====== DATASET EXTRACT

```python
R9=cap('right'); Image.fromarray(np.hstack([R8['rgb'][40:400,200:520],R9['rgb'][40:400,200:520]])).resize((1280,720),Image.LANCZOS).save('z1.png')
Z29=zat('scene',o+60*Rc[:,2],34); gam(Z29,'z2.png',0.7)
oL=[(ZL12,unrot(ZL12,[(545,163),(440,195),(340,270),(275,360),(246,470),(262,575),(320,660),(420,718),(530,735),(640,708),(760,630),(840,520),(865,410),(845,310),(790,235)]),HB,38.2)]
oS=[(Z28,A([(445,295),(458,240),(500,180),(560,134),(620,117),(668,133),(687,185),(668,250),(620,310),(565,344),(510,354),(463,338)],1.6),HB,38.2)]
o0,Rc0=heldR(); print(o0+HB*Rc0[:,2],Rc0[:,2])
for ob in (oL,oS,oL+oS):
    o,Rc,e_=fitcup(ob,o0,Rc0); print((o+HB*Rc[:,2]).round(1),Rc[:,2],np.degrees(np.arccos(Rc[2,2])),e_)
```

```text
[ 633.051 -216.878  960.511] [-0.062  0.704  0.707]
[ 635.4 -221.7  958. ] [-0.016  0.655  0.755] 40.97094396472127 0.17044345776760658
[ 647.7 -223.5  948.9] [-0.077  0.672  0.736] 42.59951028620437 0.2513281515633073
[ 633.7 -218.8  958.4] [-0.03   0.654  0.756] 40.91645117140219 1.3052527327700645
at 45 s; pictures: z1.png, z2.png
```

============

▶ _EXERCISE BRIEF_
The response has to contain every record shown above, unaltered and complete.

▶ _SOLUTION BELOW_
```python
R9=cap('right'); Image.fromarray(np.hstack([R8['rgb'][40:400,200:520],R9['rgb'][40:400,200:520]])).resize((1280,720),Image.LANCZOS).save('z1.png')
Z29=zat('scene',o+60*Rc[:,2],34); gam(Z29,'z2.png',0.7)
oL=[(ZL12,unrot(ZL12,[(545,163),(440,195),(340,270),(275,360),(246,470),(262,575),(320,660),(420,718),(530,735),(640,708),(760,630),(840,520),(865,410),(845,310),(790,235)]),HB,38.2)]
oS=[(Z28,A([(445,295),(458,240),(500,180),(560,134),(620,117),(668,133),(687,185),(668,250),(620,310),(565,344),(510,354),(463,338)],1.6),HB,38.2)]
o0,Rc0=heldR(); print(o0+HB*Rc0[:,2],Rc0[:,2])
for ob in (oL,oS,oL+oS):
    o,Rc,e_=fitcup(ob,o0,Rc0); print((o+HB*Rc[:,2]).round(1),Rc[:,2],np.degrees(np.arccos(Rc[2,2])),e_)
```

```text
[ 633.051 -216.878  960.511] [-0.062  0.704  0.707]
[ 635.4 -221.7  958. ] [-0.016  0.655  0.755] 40.97094396472127 0.17044345776760658
[ 647.7 -223.5  948.9] [-0.077  0.672  0.736] 42.59951028620437 0.2513281515633073
[ 633.7 -218.8  958.4] [-0.03   0.654  0.756] 40.91645117140219 1.3052527327700645
at 45 s; pictures: z1.png, z2.png
```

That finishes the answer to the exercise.